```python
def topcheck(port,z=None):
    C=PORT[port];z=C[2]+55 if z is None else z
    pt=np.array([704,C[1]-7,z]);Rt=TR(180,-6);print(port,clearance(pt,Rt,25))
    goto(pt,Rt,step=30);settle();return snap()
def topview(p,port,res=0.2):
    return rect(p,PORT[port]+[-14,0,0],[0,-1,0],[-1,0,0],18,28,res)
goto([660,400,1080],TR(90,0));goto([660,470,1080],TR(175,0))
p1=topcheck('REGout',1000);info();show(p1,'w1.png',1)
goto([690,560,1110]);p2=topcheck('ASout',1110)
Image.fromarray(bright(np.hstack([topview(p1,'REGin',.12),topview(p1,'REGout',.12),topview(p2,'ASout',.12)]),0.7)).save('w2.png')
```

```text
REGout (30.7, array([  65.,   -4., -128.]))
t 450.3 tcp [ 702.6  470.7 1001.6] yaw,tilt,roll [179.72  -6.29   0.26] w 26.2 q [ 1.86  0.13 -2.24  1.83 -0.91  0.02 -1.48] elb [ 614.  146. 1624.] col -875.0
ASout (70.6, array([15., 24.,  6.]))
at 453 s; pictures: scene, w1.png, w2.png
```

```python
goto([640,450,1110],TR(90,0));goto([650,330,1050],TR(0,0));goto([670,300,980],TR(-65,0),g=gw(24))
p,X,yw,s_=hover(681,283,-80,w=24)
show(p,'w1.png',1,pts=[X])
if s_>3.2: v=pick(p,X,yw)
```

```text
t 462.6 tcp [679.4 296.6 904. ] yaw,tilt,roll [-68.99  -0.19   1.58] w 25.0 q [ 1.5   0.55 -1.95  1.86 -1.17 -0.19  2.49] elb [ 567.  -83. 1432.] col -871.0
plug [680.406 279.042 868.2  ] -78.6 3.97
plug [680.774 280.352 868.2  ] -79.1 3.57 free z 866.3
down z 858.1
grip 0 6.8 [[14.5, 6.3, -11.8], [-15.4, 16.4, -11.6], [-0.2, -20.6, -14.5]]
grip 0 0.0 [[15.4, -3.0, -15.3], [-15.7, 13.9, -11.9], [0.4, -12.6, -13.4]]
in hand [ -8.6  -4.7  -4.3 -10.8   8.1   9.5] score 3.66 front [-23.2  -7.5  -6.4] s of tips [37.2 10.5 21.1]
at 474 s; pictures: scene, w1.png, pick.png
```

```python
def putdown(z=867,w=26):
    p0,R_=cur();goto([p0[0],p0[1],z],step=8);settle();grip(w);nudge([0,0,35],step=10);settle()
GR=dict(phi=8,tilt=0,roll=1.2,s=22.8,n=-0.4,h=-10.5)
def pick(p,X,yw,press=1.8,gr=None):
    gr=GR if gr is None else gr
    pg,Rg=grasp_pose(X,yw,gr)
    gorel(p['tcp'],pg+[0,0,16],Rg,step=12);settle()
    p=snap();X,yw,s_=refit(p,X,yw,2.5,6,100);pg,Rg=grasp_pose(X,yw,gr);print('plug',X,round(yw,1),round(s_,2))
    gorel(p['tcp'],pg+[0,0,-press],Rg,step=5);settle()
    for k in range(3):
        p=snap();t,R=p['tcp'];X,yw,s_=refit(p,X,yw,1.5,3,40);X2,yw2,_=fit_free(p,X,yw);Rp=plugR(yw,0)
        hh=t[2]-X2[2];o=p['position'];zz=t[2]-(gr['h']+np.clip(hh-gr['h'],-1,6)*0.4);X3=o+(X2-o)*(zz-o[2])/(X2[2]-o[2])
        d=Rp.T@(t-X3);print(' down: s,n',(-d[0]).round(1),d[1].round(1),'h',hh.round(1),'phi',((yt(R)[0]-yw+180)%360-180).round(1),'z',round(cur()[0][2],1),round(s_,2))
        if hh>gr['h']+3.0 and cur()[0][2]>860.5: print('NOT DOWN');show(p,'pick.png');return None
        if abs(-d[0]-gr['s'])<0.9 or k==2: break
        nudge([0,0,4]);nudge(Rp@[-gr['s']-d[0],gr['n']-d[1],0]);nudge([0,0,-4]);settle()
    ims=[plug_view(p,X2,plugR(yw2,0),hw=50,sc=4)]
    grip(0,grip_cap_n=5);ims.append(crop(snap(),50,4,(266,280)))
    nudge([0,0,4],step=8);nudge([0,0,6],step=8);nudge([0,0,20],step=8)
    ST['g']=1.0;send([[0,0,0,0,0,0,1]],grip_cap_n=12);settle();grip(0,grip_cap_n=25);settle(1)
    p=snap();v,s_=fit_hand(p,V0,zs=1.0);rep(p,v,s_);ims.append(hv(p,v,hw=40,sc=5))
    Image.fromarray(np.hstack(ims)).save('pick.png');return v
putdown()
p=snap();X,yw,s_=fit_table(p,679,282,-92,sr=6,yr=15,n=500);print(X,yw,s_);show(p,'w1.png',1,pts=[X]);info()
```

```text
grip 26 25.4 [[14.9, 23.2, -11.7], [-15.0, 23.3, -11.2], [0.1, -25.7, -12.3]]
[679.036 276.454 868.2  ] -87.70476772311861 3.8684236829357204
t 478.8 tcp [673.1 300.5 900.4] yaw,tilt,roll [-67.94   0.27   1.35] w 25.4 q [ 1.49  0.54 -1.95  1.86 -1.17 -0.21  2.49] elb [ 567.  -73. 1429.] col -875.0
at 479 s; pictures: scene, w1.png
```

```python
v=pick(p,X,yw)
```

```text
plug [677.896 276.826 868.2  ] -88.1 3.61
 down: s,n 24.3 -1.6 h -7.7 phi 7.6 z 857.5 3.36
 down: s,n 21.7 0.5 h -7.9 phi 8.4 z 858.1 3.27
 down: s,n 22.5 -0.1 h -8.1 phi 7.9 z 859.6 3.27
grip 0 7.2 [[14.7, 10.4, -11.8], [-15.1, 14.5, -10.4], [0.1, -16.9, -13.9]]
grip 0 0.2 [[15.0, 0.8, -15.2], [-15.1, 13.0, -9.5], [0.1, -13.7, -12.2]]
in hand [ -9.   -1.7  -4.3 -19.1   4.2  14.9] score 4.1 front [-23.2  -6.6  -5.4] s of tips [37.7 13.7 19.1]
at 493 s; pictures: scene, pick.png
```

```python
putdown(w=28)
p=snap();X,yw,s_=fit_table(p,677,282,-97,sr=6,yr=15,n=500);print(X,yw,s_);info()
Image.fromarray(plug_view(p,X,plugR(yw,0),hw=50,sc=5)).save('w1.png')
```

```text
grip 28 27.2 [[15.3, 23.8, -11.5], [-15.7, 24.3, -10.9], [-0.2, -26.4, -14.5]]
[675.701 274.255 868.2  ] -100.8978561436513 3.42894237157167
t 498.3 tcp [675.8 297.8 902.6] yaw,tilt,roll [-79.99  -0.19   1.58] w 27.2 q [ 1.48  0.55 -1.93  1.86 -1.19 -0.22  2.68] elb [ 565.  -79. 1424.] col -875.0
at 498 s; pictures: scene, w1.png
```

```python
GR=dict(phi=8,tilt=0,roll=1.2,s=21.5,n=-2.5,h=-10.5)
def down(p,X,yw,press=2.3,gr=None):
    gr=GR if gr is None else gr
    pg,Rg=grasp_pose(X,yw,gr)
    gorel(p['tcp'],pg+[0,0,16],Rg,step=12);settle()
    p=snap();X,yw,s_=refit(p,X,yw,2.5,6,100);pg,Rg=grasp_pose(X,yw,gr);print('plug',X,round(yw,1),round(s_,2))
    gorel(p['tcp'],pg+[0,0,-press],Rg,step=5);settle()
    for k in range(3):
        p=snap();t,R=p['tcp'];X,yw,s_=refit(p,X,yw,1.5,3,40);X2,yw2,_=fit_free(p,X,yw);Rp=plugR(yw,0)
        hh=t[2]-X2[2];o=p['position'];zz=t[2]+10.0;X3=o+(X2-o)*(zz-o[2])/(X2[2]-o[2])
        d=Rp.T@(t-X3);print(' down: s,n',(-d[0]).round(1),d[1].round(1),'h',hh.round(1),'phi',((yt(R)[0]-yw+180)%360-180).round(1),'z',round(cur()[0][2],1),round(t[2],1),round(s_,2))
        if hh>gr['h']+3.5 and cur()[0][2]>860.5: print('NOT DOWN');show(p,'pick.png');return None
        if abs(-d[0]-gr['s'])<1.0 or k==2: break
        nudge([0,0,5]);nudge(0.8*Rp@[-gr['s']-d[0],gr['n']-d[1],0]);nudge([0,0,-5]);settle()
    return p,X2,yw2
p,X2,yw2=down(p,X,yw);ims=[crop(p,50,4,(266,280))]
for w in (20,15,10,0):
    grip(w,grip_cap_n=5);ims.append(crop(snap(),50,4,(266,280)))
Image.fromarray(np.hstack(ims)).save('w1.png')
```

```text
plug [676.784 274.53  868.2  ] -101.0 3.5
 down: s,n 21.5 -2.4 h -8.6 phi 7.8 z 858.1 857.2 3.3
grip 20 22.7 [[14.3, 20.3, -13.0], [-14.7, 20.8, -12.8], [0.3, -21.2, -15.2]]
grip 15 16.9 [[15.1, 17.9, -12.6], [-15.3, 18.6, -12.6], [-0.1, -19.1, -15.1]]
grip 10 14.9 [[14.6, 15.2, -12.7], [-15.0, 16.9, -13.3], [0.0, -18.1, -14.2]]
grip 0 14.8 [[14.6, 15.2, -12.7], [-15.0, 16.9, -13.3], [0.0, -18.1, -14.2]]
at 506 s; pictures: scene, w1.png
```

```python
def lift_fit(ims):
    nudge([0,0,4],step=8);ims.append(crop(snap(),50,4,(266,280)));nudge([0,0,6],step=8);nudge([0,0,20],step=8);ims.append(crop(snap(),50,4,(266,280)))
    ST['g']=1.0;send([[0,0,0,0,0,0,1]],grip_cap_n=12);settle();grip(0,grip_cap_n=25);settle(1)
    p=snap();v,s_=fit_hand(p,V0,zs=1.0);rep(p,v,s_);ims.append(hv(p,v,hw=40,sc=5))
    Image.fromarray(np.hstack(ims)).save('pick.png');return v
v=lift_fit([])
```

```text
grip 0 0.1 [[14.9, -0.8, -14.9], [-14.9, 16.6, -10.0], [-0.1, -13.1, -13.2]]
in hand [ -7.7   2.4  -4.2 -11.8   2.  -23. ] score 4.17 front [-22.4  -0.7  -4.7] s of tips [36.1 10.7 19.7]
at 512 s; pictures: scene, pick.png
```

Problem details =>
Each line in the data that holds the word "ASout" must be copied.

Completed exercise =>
goto([690,560,1110]);p2=topcheck('ASout',1110)
Image.fromarray(bright(np.hstack([topview(p1,'REGin',.12),topview(p1,'REGout',.12),topview(p2,'ASout',.12)]),0.7)).save('w2.png')
ASout (70.6, array([15., 24.,  6.]))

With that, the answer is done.